For 25 years, the Environmental Protection Agency has required water utilities to test a small pool of households for lead contamination at least every three years. Typically, city water departments ask residents to collect these water samples. But the way residents are instructed to sample their water, as well as which households are chosen for testing, can profoundly impact how much lead is detected.
Testing methods that can avoid detecting lead include asking testers to run faucets before the test period, known as “pre-flushing”; to remove faucet filters called “aerators”; and to slowly fill sample bottles. The EPA reiterated in February that these lead-reducing methods go against its guidelines, and the Flint charges show they may now be criminal acts.
The arrest warrant for Glasgow, Busch and Prysby states that the men “did properly manipulate the collection of water samples by directing residents to ‘pre-flush’ their taps by running the water for five minutes the night before drawing a water sample and/or did fail to collect required sampled included in the tier 1 category of service lines.”
The tactic of pre-flushing, which helps clear lead from home plumbing prior to a test, is rampant across many large cities. In their most recent test cycles, Philadelphia; Milwaukee, Wisconsin; and Buffalo, New York, tested water for lead in this way.
The EPA has warned since 2008 that pre-flushing is problematic and goes against the “intent” of regulations designed to detect lead. Nevertheless, the federal agency failed to properly police state agencies who included the method in sample instructions for years, including at the Maine and Rhode Island departments of health.
Further distortion is achieved through the removal of “aerators” – the small metal filters at the tip of faucets.
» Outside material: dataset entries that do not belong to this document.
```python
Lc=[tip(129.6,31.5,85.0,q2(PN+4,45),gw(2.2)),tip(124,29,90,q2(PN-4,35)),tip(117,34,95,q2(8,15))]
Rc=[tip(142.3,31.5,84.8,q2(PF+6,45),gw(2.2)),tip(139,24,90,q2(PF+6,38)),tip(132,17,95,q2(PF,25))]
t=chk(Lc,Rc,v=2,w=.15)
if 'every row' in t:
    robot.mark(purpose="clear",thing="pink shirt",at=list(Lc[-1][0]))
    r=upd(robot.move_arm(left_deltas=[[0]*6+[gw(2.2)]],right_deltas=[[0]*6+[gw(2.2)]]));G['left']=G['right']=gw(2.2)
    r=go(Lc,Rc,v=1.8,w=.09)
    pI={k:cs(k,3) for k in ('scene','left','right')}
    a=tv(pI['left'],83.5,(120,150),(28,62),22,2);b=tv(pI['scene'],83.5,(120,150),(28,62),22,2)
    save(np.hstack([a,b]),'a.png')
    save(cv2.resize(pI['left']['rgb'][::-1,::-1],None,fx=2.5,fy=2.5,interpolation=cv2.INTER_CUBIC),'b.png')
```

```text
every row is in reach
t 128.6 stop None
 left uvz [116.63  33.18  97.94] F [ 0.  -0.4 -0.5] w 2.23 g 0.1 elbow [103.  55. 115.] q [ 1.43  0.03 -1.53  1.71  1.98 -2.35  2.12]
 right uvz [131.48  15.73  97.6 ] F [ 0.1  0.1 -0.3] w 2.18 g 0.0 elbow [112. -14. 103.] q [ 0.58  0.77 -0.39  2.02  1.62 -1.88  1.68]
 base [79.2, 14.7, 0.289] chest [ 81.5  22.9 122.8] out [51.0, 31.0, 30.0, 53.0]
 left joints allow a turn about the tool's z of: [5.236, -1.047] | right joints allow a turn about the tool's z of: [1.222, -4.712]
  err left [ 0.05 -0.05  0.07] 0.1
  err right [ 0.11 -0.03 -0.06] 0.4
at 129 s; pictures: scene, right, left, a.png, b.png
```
These filters can collect lead particles and add to lead detected in tests. The EPA has warned against this practice since 2006, when it became clear that a lead poisoning case in Durham, North Carolina, was missed by the water department at least partly because it routinely removed the filters.
Philadelphia, a city accused of having the worst water testing in the US, asks testers to pre-flush their pipes, remove aerators and slowly pour water into a sample bottle. The EPA has warned against all these testing methods, which could “mask the added contribution of lead at the tap”.
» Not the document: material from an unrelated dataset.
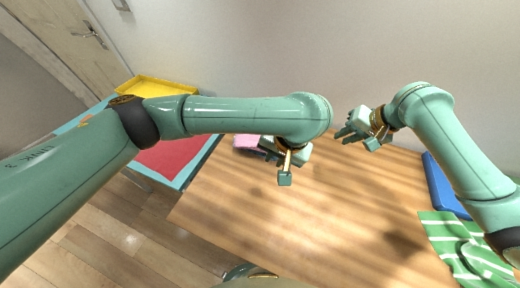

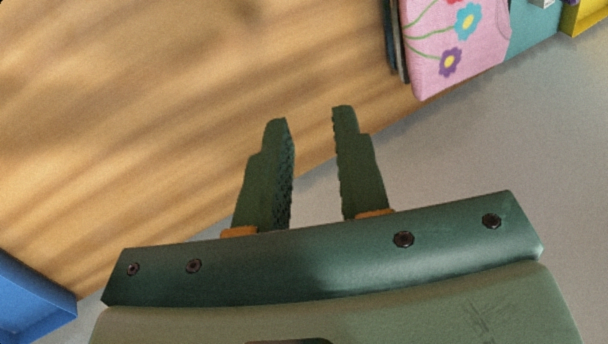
Documents show some authorities have also removed high-risk homes from testing or sought to obscure their dangerous lead levels. In Michigan, a department of environmental quality (MDEQ) official told the director of a town water department in a Detroit suburb called Howell to “bump this one out”, referring to a sample with high lead levels, by taking additional samples.
“I would suggest at least five more samples,” Adam Rosenthal, an official at the MDEQ drinking water office wrote in an email in 2008.
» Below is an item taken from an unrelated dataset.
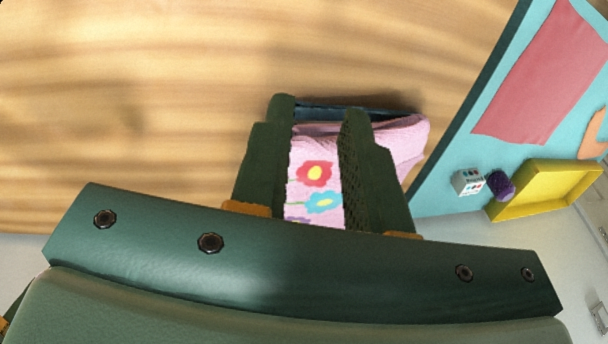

New Hampshire offered similar advice to water system officials in that state, advising water departments to test early so any high results could be re-tested.
“If your water system samples early in their compliance period, then time remains for you to collect a second set of samples,” reads advice from New Hampshire’s department of environmental services to local water systems. “This may result in a 90th percentile below action levels.”
Thousands of Flint’s children are expected to suffer developmental problems as a result of the lead contamination. Hundreds of thousands of bottles of water have been distributed to the city by the national guard, deployed in January. Barack Obama called Flint’s lead contamination a “man-made disaster” and a symptom of urban neglect suffered by poor, largely black communities across the US.
Since the crisis in Flint prompted a federal state of emergency, the city, state and its new water supplier, Detroit, phased out water testing distortions. But other cities have failed to do so – against the advice of EPA guidelines..
In the nine years since the EPA last updated lead regulations, a substantial body ofpeer-reviewed science has shown no level of lead is safe for humans. Tiny amounts are associated with impaired development and behavioral problems in children, and exposure is linked to a propensity to commit violent crimes.